The 15-nation body stopped short once again from giving a UN mandate to a 3,300-strong west African force, ready to be deployed in Mali, to deal with the insurgency in the north.

Terrorist peril in the north, war inevitable” headlines Info-Matin after Mali’s parliament issued a declaration calling on “patriots” to put up relentless resistance to the armed Islamists insurgents occupying the northern region of the country.

L’Essor commends the Collective of Northern Malians (Coren), which made “a big splash” by mobilising over 2,000 people at Independence Square in the capital Bamako Thursday to press calls for military intervention against the Islamists.

The paper notes that the rally was marked by chants and slogans such as "Down with Ansar Dine, Mjuao, Boko Haram and the MNLA". The later is the Tuareg movement that  started the rebellion before being infiltrated by insurgents loyal to Al-Qaeda in the Maghreb (Aqim).

“Who are we up against?” wonders Info-Matin, looking ahead to this weekend’s west African summit in Burkina Faso.

That emergency meeting is expected to approve the use of force against the hard-line Ansar Dine movement, the so-called Defenders of Faith, which together with Aqim and Boko Hara carried out the destruction in Timbuktu.

In near-by Algeria, El Watan publishes a government statement convening a meeting in Algiers on Monday of Maghreban foreign ministers, to discuss greater cooperation on security problems affecting the sub-region.

El Watan also looks back at festivities to mark 50 years of Algeria’s independence on Thursday.
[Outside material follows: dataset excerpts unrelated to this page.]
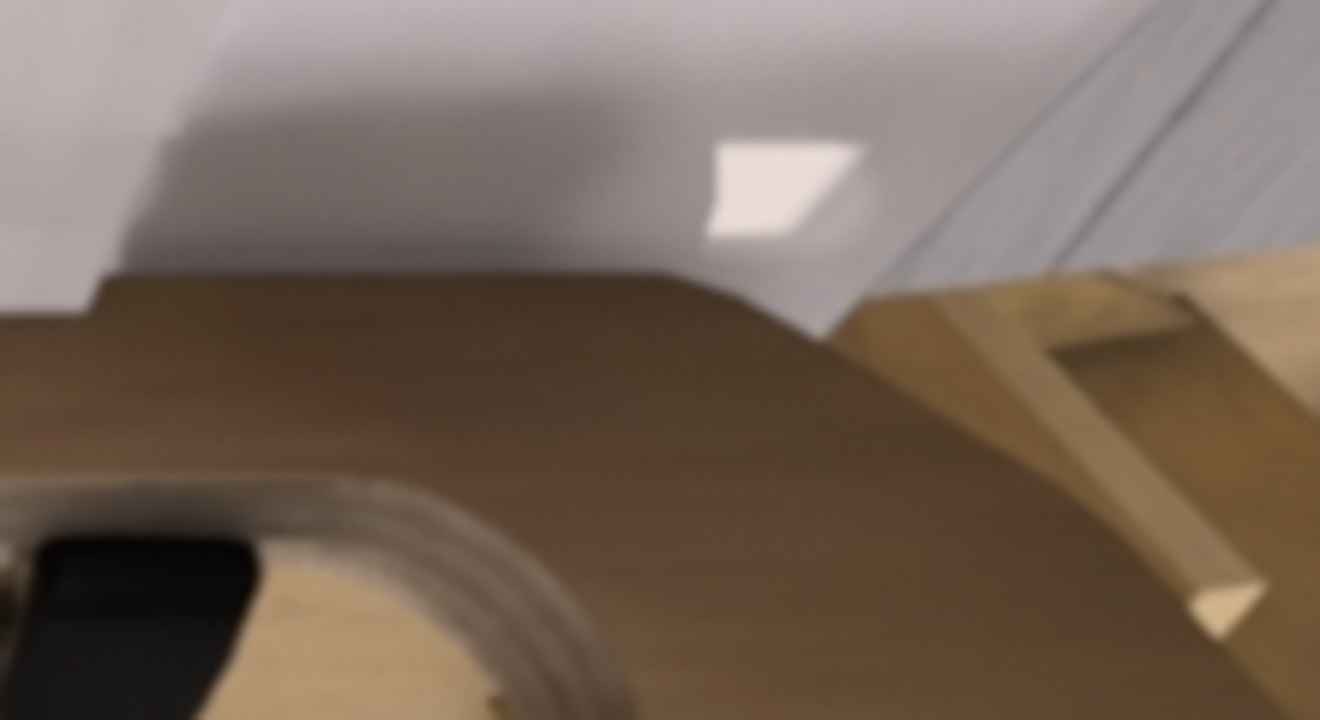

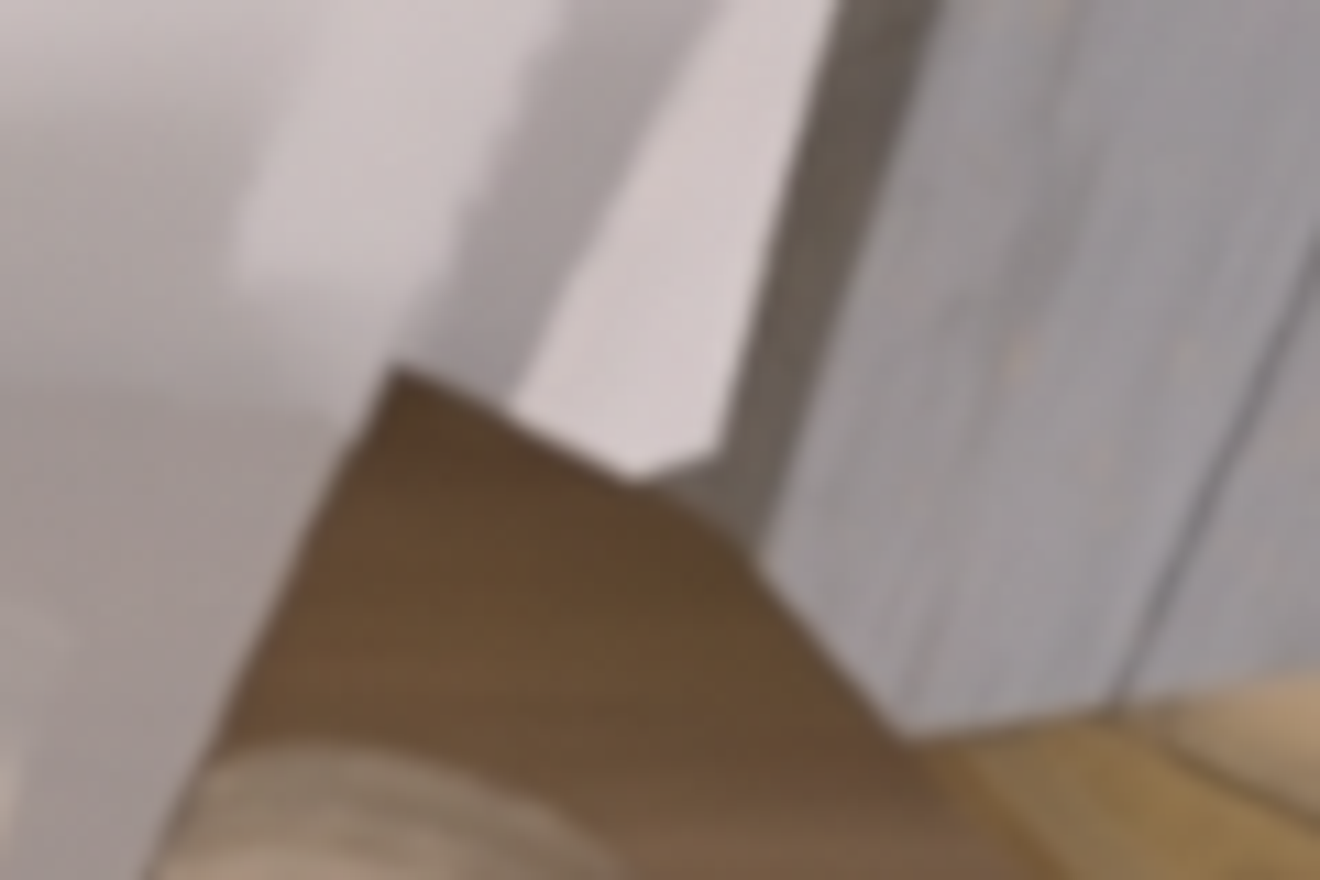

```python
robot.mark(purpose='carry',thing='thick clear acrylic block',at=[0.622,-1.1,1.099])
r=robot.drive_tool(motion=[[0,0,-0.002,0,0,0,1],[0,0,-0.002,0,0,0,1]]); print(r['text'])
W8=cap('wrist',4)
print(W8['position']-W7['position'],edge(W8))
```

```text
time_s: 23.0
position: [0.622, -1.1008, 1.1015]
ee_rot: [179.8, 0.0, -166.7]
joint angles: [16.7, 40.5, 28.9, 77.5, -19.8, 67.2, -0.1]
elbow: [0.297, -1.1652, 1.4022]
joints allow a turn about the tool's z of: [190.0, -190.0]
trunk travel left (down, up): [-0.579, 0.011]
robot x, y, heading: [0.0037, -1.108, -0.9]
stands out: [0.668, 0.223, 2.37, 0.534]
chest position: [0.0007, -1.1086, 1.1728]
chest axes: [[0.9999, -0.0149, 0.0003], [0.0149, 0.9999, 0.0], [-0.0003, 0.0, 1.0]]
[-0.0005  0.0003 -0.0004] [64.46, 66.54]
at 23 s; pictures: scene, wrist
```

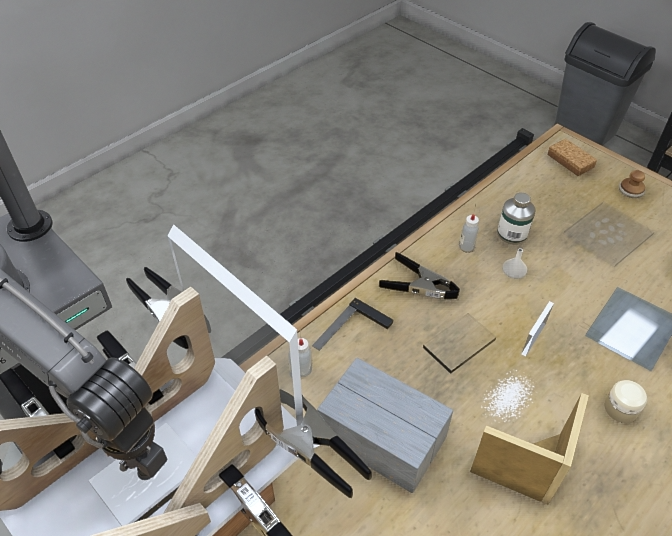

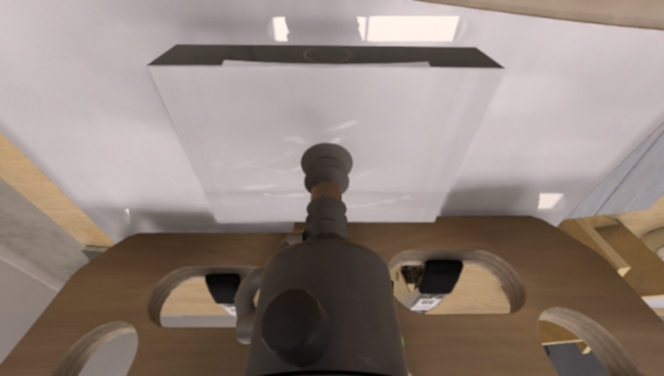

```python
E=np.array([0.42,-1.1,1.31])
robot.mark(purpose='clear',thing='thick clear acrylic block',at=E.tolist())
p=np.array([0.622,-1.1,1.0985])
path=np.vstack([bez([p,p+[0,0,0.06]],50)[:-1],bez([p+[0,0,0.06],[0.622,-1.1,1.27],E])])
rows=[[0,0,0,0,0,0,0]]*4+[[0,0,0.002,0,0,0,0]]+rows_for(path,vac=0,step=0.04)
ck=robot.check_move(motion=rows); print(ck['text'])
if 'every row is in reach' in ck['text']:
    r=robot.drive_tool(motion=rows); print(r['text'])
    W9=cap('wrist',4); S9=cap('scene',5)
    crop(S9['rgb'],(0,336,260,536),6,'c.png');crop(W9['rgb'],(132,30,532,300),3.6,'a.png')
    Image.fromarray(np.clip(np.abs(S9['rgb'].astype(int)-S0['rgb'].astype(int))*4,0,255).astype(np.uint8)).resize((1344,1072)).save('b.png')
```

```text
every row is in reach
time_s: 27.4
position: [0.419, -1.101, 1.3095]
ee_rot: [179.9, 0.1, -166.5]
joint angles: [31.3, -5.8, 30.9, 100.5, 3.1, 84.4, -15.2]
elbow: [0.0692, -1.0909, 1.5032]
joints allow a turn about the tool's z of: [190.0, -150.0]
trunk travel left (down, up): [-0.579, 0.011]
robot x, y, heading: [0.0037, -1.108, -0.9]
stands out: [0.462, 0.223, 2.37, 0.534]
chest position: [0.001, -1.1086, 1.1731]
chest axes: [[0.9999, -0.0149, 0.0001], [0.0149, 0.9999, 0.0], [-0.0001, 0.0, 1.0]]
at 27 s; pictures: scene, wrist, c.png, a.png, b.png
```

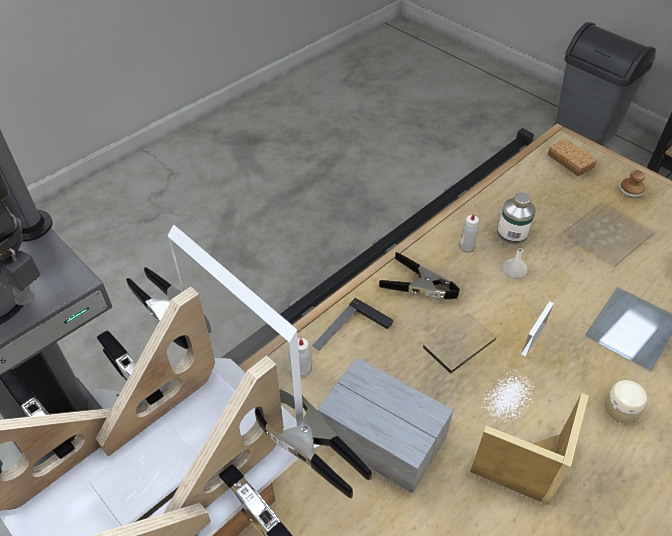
In an editorial the paper says shortcomings of housing estates and roads constructed by the Chinese and Japanese are now evident for everyone to see.

It is the French who are “operating” the tramways, trains, the subways, airports water dams and water supply systems, while the Qataris are “running” Algeria’s ports notes El Watan.

The left-leaning publication also frowns at the fact that the Algeria-at-50 musical in Algiers was "constructed" by  a Lebanese choreographer, describing the entire celebration as window-dressing as compared with the capital of Islamic culture at Tlemcem which cost billions of dinars “spent with impunity to please the dictatorial drifts of the diminutive king”.

According to El Watan, "that’s the Algeria that President Abdellaziz Bouteflika brought in his djellaba when he came to power in 1999".